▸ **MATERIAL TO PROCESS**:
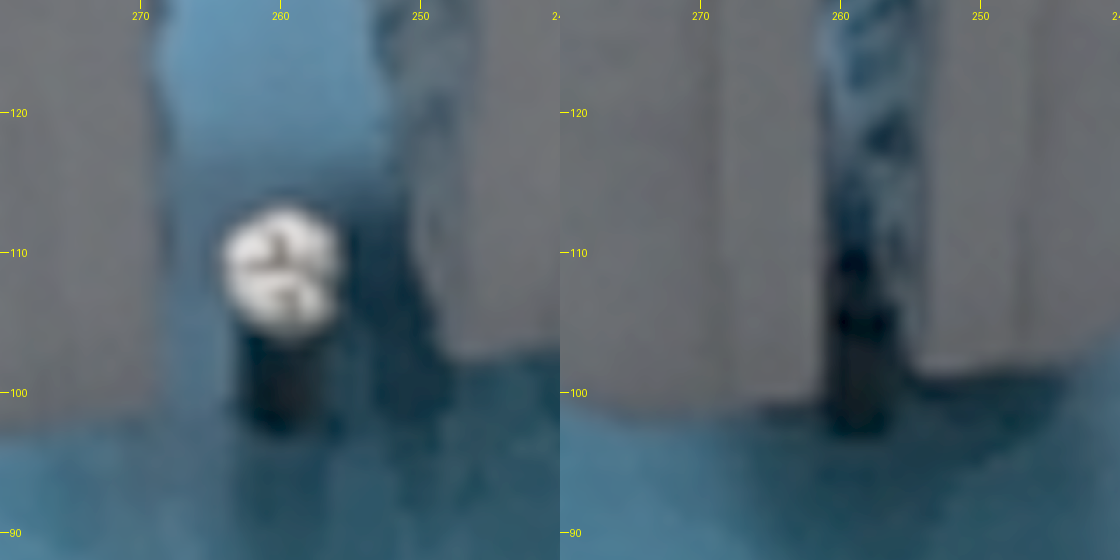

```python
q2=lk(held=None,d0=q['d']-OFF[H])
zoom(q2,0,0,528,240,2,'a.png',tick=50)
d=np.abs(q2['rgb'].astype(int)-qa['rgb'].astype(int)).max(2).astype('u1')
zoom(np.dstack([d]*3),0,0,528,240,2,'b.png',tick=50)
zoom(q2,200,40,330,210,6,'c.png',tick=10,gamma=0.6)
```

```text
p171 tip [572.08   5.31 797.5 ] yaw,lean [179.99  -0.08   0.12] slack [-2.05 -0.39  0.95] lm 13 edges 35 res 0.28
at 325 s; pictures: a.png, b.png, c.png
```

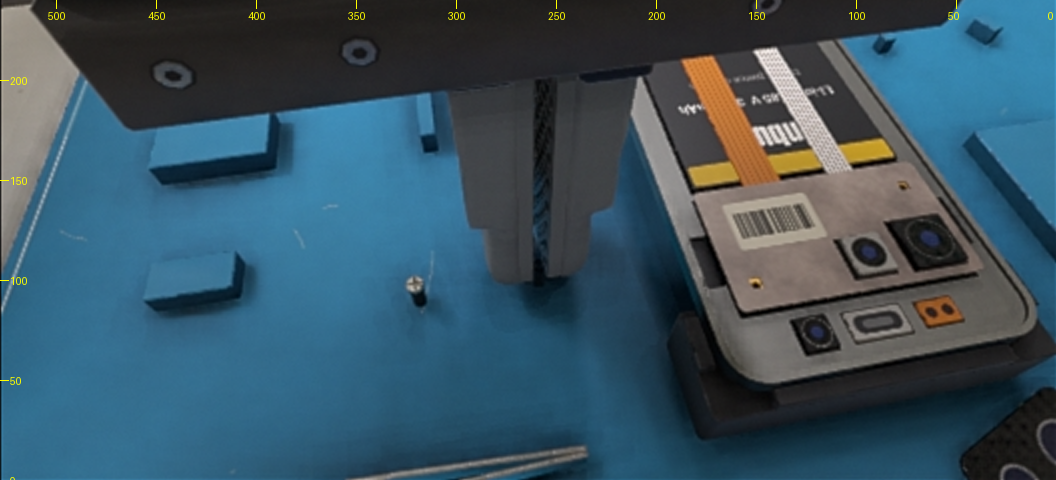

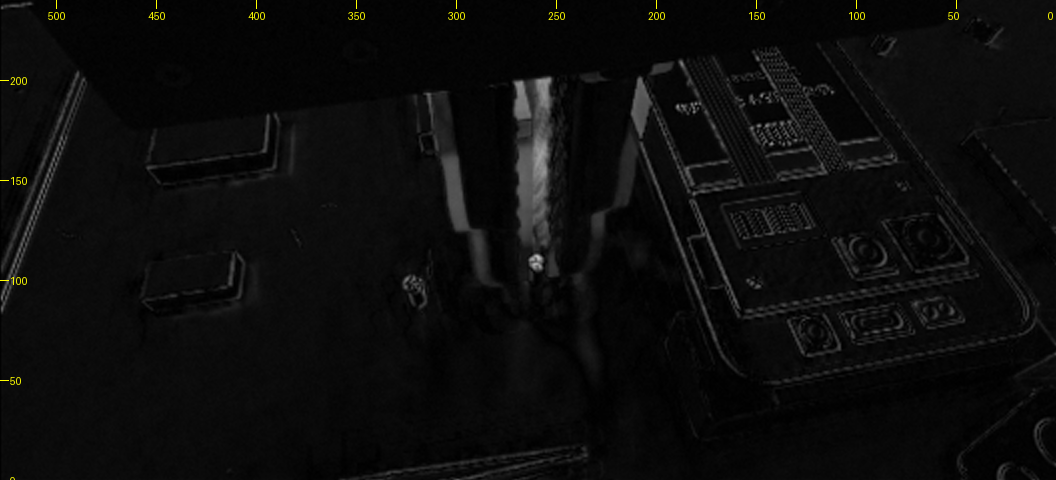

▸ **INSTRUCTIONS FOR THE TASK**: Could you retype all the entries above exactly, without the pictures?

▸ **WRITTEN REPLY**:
```python
q2=lk(held=None,d0=q['d']-OFF[H])
zoom(q2,0,0,528,240,2,'a.png',tick=50)
d=np.abs(q2['rgb'].astype(int)-qa['rgb'].astype(int)).max(2).astype('u1')
zoom(np.dstack([d]*3),0,0,528,240,2,'b.png',tick=50)
zoom(q2,200,40,330,210,6,'c.png',tick=10,gamma=0.6)
```

```text
p171 tip [572.08   5.31 797.5 ] yaw,lean [179.99  -0.08   0.12] slack [-2.05 -0.39  0.95] lm 13 edges 35 res 0.28
at 325 s; pictures: a.png, b.png, c.png
```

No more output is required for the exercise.